Contents
- Introduction
- Basic Usage
- Advanced: Custom Shaders
- Property Reference
- Advanced: Sample Shaders
- Advanced: How to Port Shaders
- Experimental: Shaders on Android
Introduction
Shaders are filters that apply visual effects to the entire screen. They aren't all that different from the filters you apply to an photo in Instagram or Photoshop.
What can you do with shaders?
- Turn shaders on and off at will.
- Alter a shader's properties at runtime.
- Combine as many shaders together as you want, within reason.
- All of this is hardware accelerated, so within reason, you can accomplish a lot.
Supported Platforms
Windows, Max and Linux. Shaders are not supported on Flash or iOS. They work to a limited extent on Android.
Tech Details
Shaders are written in GLSL, a programming language that your graphics card understands. Since our engine is based on OpenGL ES 2.0 (in order to support mobile targets), the syntax is more restricted than normal GLSL.
Basic Usage
Creating a Shader
Shaders work much like effects. To apply a shader, use the following block and insert any shader into the lone field, like this:
All shader blocks can be found under Scene > Shaders.
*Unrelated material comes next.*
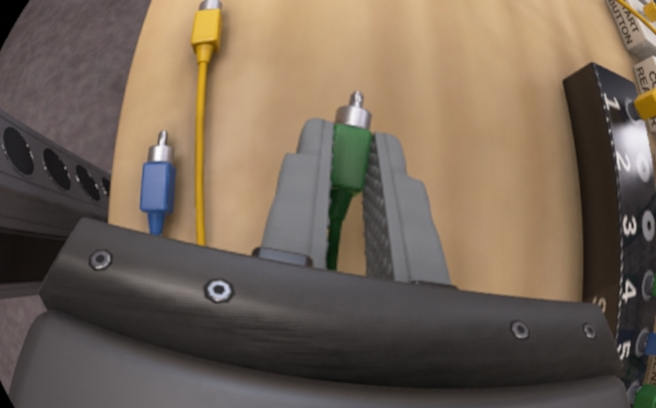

Aside: What does the toggle shaders for HUD layer block do?
Since shaders apply to the entire screen, this can sometimes be undesirable if those effects are also applied to a game's HUD (such as the health/score display). This block lets you opt the HUD layer out of shaders.
Multiple Shaders
By combining multiple shaders into a single, composite shader, you can apply all of these shaders at once. Use the shader + shader block to accomplish this.
Clearing Shaders
To turn off shaders, use the clear shaders from game block.
Shader Properties
Sometimes, you want to modify a shader's properties in real-time (or before application). For example, if you're using a Contrast shader, you'll want to change the contrast amount. Using our built-in blocks, you can instantly set properties and tween them (change them over time).
How do you figure out the property names? Refer to the Property Reference section later in this article.
Set Property
Tween Property
Note: All property names are case sensitive.
Advanced: Custom Shaders
Stencyl comes with a sizable variety of shaders, but for the adventurous, we allow you to apply your own custom shaders. As mentioned earlier, shaders are written in GLSL and must comply with the OpenFL ES 2.0 standard.
Importing a Shader from a File
-
Create an extras folder inside your game's main folder. (Debug > View > View Folder for this Game)
-
Stick the shaders (file extension doesn't matter - we use .glsl in this example) under that extras folder.
- Refer to your shaders using the shader from file block. For example, if your shader is called bloom.glsl, then you type bloom.glsl into the block. The engine automatically assumes that the shaders are under the extras folder, so need to mention that.
Specifying a Shader Inline (inside a Design Mode block)
Alternatively, for convenience, you can specify a shader's source directly within Design Mode using the shader from text block.
Property Reference
Use the following properties to adjust a shader's behavior after creation by either setting the values directly or tweening them, as specified right above.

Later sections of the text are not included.